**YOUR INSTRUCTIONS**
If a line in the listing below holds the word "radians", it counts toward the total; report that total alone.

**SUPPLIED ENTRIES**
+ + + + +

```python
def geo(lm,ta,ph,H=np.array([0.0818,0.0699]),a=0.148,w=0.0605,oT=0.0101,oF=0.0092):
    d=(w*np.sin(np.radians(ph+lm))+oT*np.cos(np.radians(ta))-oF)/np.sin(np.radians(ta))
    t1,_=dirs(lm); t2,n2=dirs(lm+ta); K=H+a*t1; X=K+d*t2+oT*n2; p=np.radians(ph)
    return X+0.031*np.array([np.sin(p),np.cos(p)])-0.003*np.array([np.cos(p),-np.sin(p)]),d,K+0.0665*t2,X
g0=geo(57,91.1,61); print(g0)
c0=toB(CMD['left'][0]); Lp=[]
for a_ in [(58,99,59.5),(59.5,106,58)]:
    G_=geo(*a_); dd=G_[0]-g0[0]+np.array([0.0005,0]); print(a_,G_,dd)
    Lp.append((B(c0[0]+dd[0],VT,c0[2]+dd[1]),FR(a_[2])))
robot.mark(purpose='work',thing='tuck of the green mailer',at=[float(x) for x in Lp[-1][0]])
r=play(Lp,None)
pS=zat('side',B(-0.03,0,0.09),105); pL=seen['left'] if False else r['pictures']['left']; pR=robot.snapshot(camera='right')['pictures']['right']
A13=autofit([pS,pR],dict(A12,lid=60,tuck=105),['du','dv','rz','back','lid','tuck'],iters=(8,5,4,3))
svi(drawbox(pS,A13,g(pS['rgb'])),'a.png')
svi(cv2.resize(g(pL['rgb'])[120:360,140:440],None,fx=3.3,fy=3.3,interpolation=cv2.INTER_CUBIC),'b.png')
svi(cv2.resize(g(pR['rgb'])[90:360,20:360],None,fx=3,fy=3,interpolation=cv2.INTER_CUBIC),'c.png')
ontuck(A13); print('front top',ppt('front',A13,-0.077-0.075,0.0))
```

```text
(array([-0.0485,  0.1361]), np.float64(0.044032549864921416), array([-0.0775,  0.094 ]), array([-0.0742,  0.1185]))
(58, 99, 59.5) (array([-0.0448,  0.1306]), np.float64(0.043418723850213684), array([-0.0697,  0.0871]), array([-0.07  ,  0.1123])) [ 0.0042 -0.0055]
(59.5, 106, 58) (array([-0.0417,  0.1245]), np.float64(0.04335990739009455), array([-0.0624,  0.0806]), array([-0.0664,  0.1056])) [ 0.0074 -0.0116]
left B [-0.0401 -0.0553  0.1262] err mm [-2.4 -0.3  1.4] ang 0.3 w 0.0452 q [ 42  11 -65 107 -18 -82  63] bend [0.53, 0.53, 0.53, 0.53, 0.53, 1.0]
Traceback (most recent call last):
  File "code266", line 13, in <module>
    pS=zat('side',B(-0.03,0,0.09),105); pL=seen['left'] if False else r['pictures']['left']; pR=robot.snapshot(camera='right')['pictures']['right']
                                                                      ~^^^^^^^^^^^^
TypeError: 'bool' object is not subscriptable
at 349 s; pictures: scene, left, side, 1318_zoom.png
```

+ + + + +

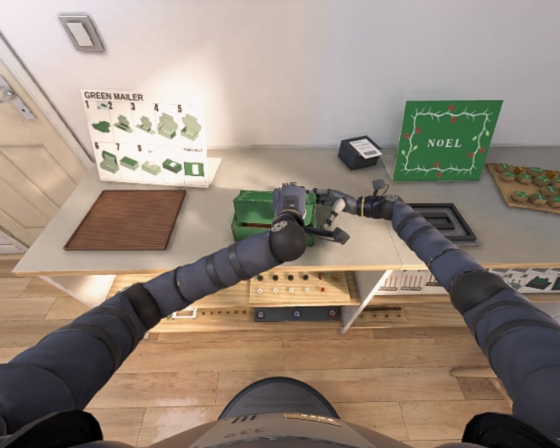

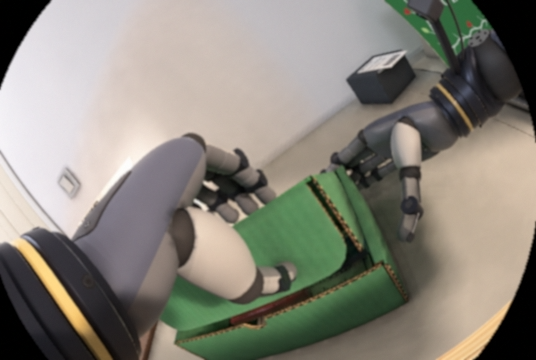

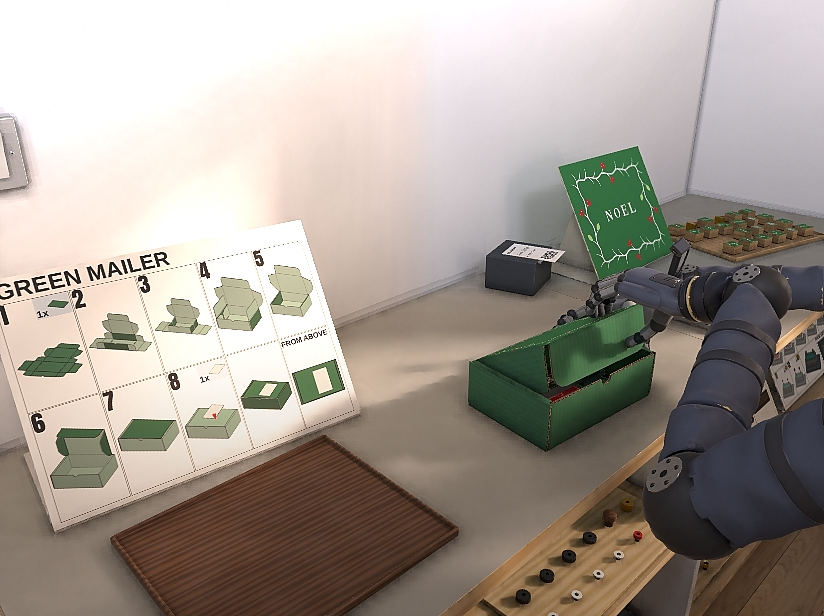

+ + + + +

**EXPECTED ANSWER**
2